March 8, 2025 | Tax Audits

Summary
1. Failing an IRS audit means you cannot provide enough documentation to support the claims on your tax return.
2. There are three potential outcomes of an audit: no change, you agree with the IRS’s proposed changes, or you disagree with the changes.
3. Penalties related to failed audits include accuracy-related penalties, failure to file or pay penalties, erroneous claim for refund or credit penalties, and civil fraud penalties.
4. Other implications of a failed tax audit include a higher tax assessment, bans from claiming future credits, and criminal charges.
5. If you owe money and can’t pay, you have options like a payment plan, an offer in compromise, penalty abatement, or filing an appeal.
6. The Timothy S. Hart Law Group can help you manage tax audits, negotiate with the IRS, apply for an installment agreement, request an offer in compromise, manage the appeals process, and much more.
What Happens If You Fail a Tax Audit?
One potential outcome of an audit is failure — which really just means you don’t have the proof to support what you included on your tax return, and you may owe money to the IRS and even penalties on top of your balance.

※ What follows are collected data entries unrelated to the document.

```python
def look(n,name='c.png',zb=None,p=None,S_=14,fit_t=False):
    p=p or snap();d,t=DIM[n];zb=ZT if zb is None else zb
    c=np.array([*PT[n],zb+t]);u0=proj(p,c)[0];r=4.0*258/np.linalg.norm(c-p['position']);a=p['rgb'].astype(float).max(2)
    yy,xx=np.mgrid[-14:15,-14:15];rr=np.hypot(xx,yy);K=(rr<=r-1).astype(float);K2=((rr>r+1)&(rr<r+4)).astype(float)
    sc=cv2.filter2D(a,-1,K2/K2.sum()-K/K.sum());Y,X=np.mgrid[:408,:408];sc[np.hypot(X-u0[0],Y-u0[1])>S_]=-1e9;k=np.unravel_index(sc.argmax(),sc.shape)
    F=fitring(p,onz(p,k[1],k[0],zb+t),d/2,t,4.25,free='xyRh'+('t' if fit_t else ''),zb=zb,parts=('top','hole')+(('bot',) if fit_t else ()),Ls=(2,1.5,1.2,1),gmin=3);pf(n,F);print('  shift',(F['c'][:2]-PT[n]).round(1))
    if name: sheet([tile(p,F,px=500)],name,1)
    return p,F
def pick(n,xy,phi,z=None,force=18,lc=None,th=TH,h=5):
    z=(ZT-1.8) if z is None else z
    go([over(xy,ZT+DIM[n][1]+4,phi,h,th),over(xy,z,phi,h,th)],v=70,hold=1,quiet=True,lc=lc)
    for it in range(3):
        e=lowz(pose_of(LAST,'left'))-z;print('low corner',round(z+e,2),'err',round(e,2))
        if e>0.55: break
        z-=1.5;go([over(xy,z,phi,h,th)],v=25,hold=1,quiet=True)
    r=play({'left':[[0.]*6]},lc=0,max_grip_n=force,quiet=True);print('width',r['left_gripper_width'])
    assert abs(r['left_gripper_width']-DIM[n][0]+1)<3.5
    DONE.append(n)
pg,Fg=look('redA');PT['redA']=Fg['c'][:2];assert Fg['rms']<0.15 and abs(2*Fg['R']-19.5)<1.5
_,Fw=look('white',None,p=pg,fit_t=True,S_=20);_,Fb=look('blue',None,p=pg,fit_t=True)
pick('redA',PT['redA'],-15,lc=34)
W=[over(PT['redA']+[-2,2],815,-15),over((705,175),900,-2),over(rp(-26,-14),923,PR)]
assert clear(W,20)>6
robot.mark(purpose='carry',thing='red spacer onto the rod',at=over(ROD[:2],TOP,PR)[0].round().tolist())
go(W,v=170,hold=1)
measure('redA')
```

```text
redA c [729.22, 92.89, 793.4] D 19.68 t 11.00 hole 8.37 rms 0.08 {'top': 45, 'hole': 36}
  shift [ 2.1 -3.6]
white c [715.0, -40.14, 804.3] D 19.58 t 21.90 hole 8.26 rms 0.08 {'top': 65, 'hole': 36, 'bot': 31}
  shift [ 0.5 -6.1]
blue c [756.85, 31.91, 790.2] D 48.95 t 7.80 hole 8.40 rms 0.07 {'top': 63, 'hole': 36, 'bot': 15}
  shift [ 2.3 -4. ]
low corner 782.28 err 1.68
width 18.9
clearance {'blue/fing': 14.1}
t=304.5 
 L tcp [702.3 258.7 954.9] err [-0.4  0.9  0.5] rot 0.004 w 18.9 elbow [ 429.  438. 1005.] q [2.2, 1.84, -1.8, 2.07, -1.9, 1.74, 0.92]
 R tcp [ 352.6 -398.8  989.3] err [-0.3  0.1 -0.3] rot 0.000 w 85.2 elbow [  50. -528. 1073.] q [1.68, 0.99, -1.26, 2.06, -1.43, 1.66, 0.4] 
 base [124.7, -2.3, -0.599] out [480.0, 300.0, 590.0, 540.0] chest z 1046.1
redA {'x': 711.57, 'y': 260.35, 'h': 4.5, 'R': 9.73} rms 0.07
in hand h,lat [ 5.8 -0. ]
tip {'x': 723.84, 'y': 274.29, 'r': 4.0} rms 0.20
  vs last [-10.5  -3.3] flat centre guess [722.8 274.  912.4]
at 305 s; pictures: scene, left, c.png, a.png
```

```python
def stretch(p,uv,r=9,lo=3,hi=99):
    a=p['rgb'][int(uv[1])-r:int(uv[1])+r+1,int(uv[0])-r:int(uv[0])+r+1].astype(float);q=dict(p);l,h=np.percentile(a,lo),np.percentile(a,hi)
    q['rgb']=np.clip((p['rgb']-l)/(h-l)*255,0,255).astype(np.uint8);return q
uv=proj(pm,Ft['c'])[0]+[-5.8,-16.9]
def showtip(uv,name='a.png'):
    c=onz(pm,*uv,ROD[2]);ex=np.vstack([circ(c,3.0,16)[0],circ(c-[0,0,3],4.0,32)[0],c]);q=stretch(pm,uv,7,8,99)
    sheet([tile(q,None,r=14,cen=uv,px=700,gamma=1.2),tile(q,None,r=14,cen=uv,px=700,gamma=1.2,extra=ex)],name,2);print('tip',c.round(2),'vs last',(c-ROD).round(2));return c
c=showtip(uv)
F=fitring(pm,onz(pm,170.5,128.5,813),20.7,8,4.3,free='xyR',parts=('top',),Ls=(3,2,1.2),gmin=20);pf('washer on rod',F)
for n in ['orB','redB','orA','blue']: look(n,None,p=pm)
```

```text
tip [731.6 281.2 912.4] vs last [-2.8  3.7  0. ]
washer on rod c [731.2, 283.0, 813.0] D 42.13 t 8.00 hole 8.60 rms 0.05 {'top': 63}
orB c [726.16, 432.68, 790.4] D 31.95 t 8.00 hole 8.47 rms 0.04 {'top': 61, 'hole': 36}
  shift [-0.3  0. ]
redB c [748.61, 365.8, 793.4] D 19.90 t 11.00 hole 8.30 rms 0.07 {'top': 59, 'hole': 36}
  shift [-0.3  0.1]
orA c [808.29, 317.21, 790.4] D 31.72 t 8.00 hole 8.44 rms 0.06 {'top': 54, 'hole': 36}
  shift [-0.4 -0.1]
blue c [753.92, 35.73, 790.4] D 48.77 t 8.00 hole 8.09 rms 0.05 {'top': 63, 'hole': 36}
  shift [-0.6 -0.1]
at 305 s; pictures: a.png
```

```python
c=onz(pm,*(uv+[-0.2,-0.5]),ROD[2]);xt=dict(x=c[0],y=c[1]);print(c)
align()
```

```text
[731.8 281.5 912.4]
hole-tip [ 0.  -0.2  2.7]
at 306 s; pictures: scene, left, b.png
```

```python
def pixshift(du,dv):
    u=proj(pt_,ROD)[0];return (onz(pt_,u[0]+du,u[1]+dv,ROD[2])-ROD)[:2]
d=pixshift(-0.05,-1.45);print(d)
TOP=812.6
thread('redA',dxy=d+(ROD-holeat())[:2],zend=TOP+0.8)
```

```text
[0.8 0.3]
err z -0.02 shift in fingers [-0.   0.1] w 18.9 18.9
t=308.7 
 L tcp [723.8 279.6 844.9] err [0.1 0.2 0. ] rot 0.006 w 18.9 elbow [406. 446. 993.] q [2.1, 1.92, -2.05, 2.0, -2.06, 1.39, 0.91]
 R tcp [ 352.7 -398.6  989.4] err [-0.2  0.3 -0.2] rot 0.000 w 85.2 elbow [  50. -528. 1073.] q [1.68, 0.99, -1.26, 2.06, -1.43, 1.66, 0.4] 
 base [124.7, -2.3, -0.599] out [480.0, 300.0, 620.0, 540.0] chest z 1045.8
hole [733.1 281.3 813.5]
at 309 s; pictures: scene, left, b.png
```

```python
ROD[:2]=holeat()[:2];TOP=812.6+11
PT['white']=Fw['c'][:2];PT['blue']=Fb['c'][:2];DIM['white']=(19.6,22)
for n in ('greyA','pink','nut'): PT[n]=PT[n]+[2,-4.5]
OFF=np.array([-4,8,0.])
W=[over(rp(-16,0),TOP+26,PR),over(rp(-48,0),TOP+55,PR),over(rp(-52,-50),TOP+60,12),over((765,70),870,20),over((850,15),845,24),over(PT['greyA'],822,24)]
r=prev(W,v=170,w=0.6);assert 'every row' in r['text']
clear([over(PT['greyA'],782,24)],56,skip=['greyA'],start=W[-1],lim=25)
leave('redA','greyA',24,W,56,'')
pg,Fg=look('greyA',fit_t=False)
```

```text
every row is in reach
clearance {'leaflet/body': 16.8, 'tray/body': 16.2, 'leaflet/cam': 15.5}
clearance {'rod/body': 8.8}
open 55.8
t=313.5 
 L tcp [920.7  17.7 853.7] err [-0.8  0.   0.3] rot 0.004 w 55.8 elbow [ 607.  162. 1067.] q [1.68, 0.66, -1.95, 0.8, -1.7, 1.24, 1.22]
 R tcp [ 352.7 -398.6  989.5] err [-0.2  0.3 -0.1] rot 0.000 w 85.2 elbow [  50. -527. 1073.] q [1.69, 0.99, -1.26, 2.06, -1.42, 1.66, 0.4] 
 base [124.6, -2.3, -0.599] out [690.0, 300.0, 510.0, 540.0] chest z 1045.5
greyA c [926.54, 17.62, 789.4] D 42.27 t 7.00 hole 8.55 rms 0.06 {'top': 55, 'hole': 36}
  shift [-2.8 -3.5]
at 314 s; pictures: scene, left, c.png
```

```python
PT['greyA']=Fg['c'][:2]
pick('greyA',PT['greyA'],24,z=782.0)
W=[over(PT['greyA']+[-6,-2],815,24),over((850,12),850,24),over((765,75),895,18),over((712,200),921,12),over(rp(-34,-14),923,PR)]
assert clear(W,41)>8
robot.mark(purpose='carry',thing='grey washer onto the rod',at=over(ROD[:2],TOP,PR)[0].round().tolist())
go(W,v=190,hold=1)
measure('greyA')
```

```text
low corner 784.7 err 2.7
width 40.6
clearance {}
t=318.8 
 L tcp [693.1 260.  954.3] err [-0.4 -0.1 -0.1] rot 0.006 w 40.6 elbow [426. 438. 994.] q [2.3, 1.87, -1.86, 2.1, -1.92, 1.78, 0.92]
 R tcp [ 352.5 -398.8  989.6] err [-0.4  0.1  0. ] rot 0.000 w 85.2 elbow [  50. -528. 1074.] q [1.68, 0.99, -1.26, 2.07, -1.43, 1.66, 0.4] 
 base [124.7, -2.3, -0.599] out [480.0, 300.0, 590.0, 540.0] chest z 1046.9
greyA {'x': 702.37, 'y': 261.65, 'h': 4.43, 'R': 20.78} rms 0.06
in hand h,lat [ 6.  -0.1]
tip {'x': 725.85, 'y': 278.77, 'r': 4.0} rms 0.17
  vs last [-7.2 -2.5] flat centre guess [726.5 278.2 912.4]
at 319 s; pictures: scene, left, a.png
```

This situation can feel overwhelming, but there are always ways to get through it. This guide covers what happens if you fail an audit and your options for resolution when you can’t afford your new tax bill.
Don’t hesitate to reach out to the team at the Timothy S. Hart Law Group when you have questions about the audit process or the results.
What Does It Mean to Fail an IRS Audit?
If you’re audited and you can’t provide enough documentation to support the claims on your tax return, you could fail the audit. This really just means that the IRS found your tax return to be incorrect and that you cannot prove the numbers you provided.
During the audit, the IRS reviews records like accounts and financial statements to ensure what was reported on the tax return is correct. Audits can be conducted through the mail or in person.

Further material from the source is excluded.